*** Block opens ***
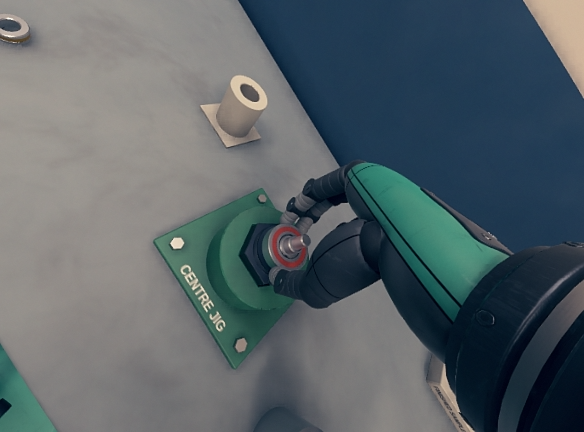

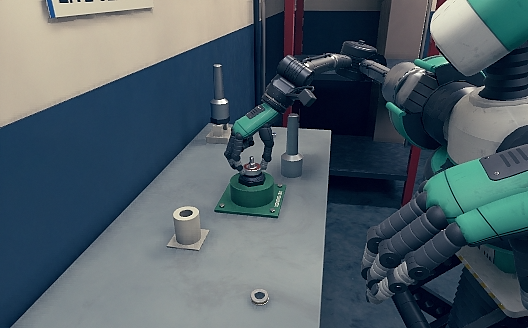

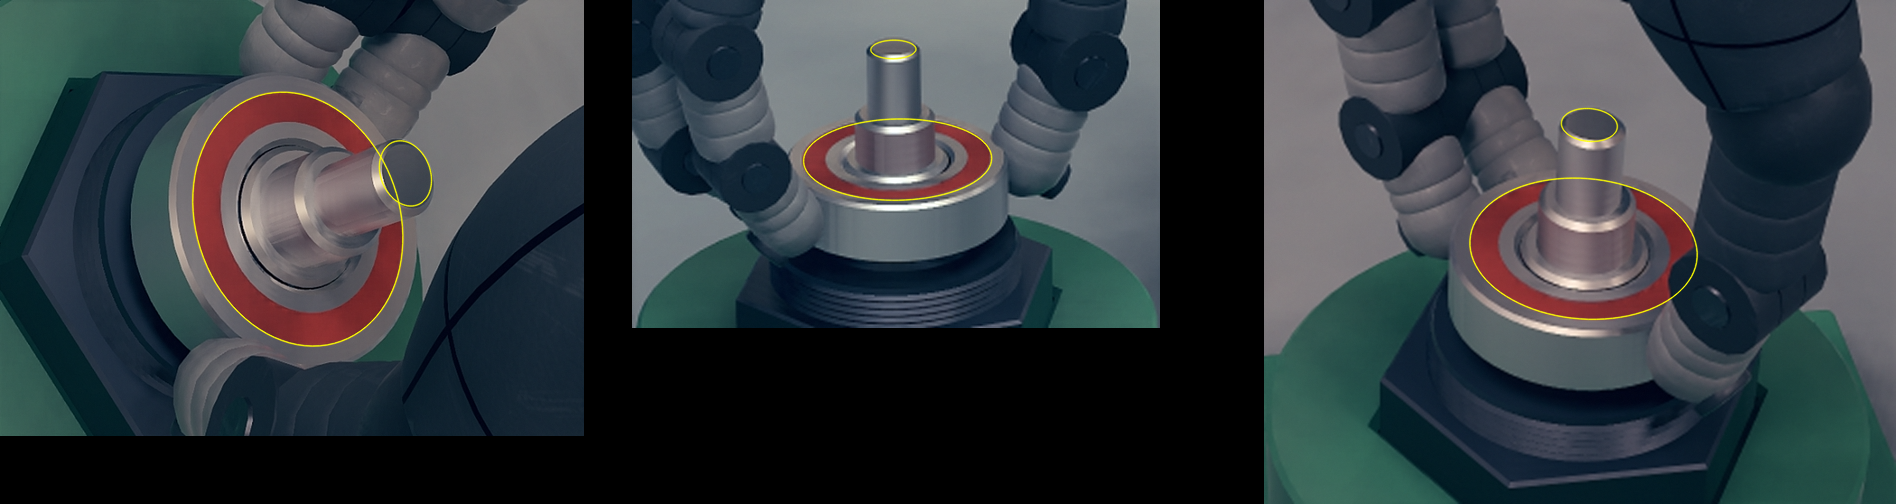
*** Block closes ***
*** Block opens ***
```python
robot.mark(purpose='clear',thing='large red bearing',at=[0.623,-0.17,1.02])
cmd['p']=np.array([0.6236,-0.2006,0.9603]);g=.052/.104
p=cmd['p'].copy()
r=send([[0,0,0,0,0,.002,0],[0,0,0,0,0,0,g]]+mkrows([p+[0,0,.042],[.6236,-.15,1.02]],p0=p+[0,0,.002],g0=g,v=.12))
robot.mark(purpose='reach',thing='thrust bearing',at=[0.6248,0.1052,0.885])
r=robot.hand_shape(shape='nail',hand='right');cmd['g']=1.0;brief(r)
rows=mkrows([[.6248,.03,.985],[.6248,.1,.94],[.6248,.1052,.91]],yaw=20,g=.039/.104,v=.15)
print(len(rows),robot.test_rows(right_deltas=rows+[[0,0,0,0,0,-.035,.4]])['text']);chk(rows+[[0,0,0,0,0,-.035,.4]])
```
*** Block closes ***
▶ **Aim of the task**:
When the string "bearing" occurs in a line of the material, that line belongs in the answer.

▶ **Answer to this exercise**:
robot.mark(purpose='clear',thing='large red bearing',at=[0.623,-0.17,1.02])
robot.mark(purpose='reach',thing='thrust bearing',at=[0.6248,0.1052,0.885])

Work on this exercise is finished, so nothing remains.